There's no profit in it
There's no profit in it because it has to compete with a government beast that has a dedicated revenue stream of nearly 6% of the wages in the biggest economy in the world. The amount of money poured down the medicare money pit is so great that competition is effectively impossible.
Health Insurance Premiums
tagged as:- result
Alejandro,
I'm 53 & in good health, haven't needed medical care in over a year & what I needed then was trivial. The cost to add me to my wife's insurance is $560/month, & BTW her insurance is sh*t, I know this as I pay the bills.

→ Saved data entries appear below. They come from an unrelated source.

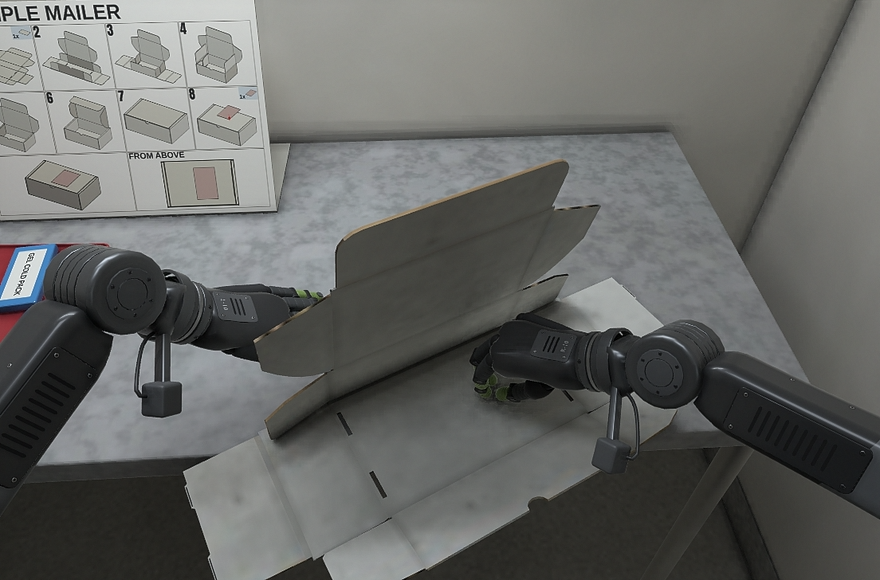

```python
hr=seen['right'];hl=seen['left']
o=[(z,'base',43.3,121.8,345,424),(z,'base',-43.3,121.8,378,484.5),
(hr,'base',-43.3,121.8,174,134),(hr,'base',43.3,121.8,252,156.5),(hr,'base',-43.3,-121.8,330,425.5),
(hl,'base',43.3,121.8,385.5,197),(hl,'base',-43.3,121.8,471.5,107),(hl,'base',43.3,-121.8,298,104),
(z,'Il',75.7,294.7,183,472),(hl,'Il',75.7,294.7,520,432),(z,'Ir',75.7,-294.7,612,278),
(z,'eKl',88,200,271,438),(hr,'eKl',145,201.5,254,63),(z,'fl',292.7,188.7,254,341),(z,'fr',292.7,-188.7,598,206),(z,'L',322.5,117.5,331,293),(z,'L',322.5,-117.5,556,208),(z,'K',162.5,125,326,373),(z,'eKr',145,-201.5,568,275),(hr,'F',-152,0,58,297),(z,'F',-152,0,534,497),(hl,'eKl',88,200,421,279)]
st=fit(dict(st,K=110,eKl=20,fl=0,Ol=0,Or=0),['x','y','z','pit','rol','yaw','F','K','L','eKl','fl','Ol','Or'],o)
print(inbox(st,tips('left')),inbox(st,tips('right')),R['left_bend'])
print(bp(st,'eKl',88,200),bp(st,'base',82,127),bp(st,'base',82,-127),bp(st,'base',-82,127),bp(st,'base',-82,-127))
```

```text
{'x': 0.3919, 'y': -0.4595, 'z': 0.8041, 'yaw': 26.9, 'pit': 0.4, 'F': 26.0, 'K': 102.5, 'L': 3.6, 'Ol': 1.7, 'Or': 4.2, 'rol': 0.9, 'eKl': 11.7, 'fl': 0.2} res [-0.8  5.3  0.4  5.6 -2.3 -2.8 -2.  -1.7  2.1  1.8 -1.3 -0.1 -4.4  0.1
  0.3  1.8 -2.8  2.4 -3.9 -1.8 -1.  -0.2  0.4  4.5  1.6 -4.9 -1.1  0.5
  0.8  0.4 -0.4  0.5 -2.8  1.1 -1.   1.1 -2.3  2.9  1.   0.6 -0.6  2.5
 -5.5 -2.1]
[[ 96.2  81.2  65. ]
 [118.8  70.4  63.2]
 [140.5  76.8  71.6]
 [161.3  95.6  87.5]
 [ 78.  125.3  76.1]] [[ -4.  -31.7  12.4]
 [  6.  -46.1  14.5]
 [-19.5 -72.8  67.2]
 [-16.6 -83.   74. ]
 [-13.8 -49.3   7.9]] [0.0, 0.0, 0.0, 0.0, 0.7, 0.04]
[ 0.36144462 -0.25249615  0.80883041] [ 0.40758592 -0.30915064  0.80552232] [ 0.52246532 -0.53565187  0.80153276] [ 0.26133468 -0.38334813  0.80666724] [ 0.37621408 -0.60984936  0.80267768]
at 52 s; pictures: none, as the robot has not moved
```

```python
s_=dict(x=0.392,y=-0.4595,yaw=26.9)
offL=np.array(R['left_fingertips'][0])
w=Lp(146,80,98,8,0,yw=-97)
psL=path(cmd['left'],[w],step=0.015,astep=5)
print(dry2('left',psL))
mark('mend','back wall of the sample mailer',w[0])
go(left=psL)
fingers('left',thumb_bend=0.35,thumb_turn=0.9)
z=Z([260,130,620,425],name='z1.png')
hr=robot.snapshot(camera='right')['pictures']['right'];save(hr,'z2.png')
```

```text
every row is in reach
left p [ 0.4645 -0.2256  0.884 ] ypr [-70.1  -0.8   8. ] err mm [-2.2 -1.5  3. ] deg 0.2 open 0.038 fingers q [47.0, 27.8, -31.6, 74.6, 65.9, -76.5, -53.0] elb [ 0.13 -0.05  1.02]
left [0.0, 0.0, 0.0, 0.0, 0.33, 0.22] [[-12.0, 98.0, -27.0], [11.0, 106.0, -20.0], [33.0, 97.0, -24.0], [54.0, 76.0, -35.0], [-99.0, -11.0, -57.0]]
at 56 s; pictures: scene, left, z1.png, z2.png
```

What if I was 73 & in marginal health, what do you suppose the premium might be then? (No, I don't have a clue)
Italy not collapsed?
A 72-year-old career white-collar criminal as premier (and popular!) An ascendent nativist political party happy to trade in the worst racial stereotypes, with a nascent grey-shirted street cadre meant to keep cities 'safe'. Widespread illegal waste dumping -- much of it toxic -- across the south (thanks, Camorra!) Endemic and widespread sweat-shop labor creating some of the most expensive luxury goods on the planet. A port -- Naples -- which is a main spigot for hard drugs from Asia and counterfeit and "duty-free" merchandise -- clothes and electronics -- from China. A chronically over-burdened (sometimes compromised) police and judiciary. An urban murder rate south of Rome that makes Philadelphia look like Stockholm.
Honestly, how much more do you need before you get to collapse? Do we want to edge any further down that road?
Go read Robt. Saviano's Gomorrah, eye-opening and hair-raising. As fine an indictment of finance capitalism and free-market trade, which all of the above is in service of, as you'll find.